Vacuum Narrativum
Pressemeddelelse: "For OVERGADEN, Anette Abrahamsson has created six (tempera) paintings: three interior images; two portraits, and one depicting a house. The portraits are small while the other four are very large in format.
The house is closed with shutters and depicted without its foundations. There is nothing around it, neither trees nor humans. In this sense, it floats mysteriously in the air with no means offered to enter it.
In the interior images a couch, some barstools at an empty bar, and a Jacuzzi are to be found. The rooms are tiled, giving them the feel of a hotel rather than a domestic touch. Although the elements of the interiors seem to belong to different time periods and different spatial spheres, there is one common characteristic: all the interiors are deserted. There are no imprints on the couch, nor glasses or ashtrays in the bar, and no wet footprints on the floor in front of the Jacuzzi. There is not a single sign or trace of human beings. Instead, the interiors appear as being in a “human vacuum”.

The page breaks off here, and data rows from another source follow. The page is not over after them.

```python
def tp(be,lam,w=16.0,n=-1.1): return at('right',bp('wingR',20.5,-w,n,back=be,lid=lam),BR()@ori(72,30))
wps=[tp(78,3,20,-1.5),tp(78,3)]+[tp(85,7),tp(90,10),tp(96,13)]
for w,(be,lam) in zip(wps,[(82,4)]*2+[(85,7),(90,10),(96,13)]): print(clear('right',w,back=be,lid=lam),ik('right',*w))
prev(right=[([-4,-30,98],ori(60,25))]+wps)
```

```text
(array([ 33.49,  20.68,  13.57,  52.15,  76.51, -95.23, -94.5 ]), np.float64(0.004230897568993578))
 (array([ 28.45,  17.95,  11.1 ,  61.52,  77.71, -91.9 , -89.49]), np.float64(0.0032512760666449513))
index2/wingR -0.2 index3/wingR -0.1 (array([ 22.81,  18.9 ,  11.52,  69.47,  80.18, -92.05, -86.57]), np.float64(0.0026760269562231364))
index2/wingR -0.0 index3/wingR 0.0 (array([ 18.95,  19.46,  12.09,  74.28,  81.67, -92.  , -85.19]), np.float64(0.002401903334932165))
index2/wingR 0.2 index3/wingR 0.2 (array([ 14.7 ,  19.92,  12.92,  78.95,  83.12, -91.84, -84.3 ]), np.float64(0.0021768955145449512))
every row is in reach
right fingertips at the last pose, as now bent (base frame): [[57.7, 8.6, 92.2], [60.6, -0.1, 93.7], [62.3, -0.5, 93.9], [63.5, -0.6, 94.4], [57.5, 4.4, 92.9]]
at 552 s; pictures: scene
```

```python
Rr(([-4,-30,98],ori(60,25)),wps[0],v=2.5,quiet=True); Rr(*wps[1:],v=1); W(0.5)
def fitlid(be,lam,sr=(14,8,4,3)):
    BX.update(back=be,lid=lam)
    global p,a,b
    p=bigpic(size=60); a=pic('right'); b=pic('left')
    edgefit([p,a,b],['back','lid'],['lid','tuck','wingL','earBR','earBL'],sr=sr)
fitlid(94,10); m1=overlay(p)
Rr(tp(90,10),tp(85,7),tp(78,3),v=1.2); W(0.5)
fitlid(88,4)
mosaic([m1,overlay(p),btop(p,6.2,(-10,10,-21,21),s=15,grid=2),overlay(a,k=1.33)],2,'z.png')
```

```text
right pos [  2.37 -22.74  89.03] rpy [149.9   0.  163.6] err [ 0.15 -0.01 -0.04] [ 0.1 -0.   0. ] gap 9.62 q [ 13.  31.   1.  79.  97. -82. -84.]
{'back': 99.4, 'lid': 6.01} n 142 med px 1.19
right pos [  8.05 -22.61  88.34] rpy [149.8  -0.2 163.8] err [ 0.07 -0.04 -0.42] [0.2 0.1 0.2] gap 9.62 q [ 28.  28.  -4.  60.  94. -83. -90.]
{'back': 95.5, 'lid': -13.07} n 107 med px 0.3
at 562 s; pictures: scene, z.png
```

In fact, Anette Abrahamsson attempts to depict an empty space – a vacuum. More precisely, she wants to construct a narrative vacuum as the title indicates. In and of itself, this is not unproblematic: presenting something figuratively and at the same time claiming that nothing is narrated. Abrahamsson is aware of this and with the exhibition she occupies this problematic field. The story is made inapproachable or even absent in the paintings that in this sense appear as “narrative vacuums”. This does not imply, however, that the story remains absent in the exhibition.
In the interior images, the human absence has a radical effect, since the objects apparently imply human presence or even gathering: the couch, the bar, and the Jacuzzi all point to human reaction or recreation. As mentioned, these images are bound together by the tiles, a detail that inevitably directs the viewer’s attention to the tiled floor he walks on in the exhibition room. A connection is thereby made between the interior images and the room of the viewer, suggesting that the absent action might be found outside the painting. In the “narrative vacuum”, the absent narration is made present through the viewer.
As mentioned, the exhibition contains two portraits. In both, the heads are turned away so that the faces cannot be seen. They are depicted in the same kind of vacuum surrounding the house. Just like the house, the faces subvert being captured. They are incomprehensible. Therefore, the people portrayed do not add any narration to the exhibition. Rather, they seem to be static portraits to be found in the same room as the couch. The people do not express a presence, because they literally turn their faces away. Nevertheless and unavoidably, they give the exhibition the human depiction that is deleted from the interior images. In this sense, a human interaction takes place in the exhibition, partly by way of the portraits turning away from the exhibition, partly by way of the viewer who in this process has to turn himself towards the exhibition."